If employers do enter into non-compete agreements with highly compensated employees, the non-compete agreements must specify:
- The functional scope of the competitive restriction, including services, roles, industry, or competing entities the employee is restricted from performing work in or on behalf of,
- The geographical limits, and
- The term (which cannot exceed 730 calendar days for medical specialists and 365 calendar days for all other highly compensated employees).
And employers must provide highly compensated employees with a written copy of the non-competition provision at least 14 days before the individual starts employment (or if the individual is already employed by the employer, at least 14 days before the individual is required to sign the agreement), as well as provide the employee with a statutory notice.
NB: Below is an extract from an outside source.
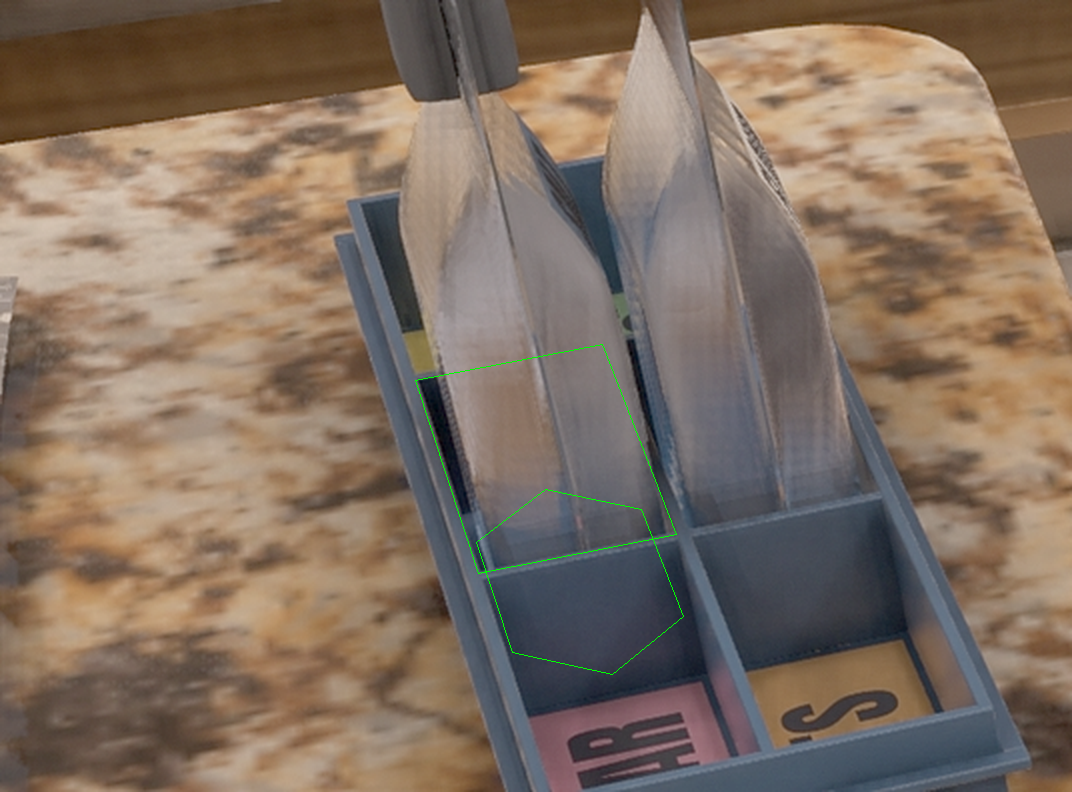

- Employers should stay on top of developing restrictive covenant legal authority in New York and other locations where they have employees, taking practical steps to ensure compliance such as reviewing any existing “form” employee agreements containing restrictive covenants and assessing whether they comply with legal requirements in the jurisdiction where their employees are located.
A couple more to note…
New York employers must meet lactation accommodation law requirements beginning June 7, 2023
New York’s lactation accommodation law (SB 4844B) was signed by Governor Hochul on December 9, 2022. Scheduled to take effect on June 7, 2023, the law amends New York’s Labor Law section 206-c to require employers to designate a room or location to allow employees to pump breast milk.
Specifically, the law requires that the designated pumping location be: (1) in close proximity to the work area; (2) well lit; (3) shielded from view; and (4) free from intrusion from other persons in the workplace or public. The designated location must also include: (i) a chair, (ii) a small table, (iii) nearby access to running water, and (iv) an electrical outlet, if the workplace is supplied with electricity. An employer can qualify for an exemption if the employer can demonstrate undue hardship based on the size, financial resources, and nature of its business.
The New York Department of Labor (NYDOL) is required to develop a model written policy regarding the rights of nursing mothers to express breast milk at work before the law’s effective date, which employers will be required to adopt and distribute to (1) all employees upon hire, (2) employees returning to work following the birth of a child, and (3) annually to all current employees.
More on electronics: New York employers required to provide notices electronically
On December 16, 2022, New York Governor Kathy Hochul signed S6805 into law, amending New York Labor Law Section 201 to mandate that when employers are required to physically post notices under federal and state law or regulation at a worksite, that they also make them available electronically through the employer’s website or by e-mail. The change took effect immediately. Now, in addition to physically posting notices “in a conspicuous place” on each floor of its premises, as previously required by New York Labor Law Section 201, employers must also either: (i) e-mail employees an electronic copy of the notices; or (ii) post an electronic copy of the notices on the employer’s website. Employers must also inform employees that the notices are available electronically.